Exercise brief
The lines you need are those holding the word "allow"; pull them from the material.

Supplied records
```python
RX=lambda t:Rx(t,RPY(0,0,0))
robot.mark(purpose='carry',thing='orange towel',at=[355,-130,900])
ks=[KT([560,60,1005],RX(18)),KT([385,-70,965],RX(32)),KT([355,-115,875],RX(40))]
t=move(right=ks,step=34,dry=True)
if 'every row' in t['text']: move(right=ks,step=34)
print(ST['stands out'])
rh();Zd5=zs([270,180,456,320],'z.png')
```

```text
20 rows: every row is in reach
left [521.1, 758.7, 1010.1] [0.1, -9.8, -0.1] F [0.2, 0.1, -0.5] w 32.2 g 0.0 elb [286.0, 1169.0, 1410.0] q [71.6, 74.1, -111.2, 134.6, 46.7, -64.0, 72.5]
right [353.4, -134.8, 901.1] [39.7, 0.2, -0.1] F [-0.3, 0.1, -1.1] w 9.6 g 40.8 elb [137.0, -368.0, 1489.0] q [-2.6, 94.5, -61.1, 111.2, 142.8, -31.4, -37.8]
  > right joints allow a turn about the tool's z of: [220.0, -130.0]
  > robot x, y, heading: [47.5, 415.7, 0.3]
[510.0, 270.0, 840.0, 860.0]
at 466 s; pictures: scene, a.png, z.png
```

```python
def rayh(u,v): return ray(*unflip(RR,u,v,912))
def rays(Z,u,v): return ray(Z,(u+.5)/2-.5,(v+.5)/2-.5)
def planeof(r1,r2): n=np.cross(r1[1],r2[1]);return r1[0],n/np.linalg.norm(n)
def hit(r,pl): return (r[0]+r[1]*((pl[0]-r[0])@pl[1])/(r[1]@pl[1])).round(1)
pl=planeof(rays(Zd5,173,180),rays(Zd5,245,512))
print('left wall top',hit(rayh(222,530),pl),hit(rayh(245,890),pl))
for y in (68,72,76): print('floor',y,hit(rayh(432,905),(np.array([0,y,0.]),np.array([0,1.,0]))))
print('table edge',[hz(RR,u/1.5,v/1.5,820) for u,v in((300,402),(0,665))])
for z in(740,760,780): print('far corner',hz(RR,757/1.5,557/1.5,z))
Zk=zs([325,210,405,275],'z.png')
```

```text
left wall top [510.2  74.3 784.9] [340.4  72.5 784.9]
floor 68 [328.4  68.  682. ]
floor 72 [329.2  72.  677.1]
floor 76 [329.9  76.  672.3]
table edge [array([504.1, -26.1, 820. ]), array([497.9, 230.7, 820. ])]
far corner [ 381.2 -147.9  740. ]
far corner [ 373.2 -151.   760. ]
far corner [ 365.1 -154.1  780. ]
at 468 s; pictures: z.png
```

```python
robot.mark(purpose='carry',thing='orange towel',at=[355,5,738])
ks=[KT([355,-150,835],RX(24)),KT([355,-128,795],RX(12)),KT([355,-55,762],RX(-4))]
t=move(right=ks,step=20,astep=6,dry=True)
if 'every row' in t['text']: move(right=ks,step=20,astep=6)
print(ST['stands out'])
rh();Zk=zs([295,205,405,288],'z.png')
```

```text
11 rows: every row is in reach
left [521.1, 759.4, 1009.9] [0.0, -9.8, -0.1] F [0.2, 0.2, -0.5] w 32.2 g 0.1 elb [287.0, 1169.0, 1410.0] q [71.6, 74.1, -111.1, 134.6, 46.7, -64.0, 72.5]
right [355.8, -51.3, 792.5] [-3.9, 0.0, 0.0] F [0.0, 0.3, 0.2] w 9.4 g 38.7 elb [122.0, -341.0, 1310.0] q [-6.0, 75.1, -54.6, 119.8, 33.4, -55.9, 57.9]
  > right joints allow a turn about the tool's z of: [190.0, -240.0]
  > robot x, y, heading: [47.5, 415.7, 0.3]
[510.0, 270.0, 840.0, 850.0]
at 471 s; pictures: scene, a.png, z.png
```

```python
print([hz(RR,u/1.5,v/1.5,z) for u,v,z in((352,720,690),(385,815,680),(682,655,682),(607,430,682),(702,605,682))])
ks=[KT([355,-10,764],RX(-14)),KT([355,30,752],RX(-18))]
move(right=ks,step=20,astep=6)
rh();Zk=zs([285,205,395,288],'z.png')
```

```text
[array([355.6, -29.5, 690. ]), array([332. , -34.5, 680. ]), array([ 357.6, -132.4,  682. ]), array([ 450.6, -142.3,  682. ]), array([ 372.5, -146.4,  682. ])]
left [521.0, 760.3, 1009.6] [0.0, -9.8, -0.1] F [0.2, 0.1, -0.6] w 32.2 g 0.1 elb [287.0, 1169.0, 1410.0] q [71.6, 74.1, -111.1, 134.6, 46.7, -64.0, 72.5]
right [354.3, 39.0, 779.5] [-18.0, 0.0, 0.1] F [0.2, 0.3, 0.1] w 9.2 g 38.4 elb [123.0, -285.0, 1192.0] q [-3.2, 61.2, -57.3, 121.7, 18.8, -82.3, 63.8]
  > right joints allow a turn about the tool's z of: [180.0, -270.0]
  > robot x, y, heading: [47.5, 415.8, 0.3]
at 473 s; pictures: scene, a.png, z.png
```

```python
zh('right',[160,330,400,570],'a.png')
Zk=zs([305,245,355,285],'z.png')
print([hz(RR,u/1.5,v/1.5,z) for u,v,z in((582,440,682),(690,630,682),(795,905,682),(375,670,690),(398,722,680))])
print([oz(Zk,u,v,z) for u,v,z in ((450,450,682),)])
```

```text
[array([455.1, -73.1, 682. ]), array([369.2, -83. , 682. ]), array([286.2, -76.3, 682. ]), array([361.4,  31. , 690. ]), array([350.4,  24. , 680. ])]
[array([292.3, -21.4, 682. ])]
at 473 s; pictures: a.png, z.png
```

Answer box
  > right joints allow a turn about the tool's z of: [220.0, -130.0]
  > right joints allow a turn about the tool's z of: [190.0, -240.0]
  > right joints allow a turn about the tool's z of: [180.0, -270.0]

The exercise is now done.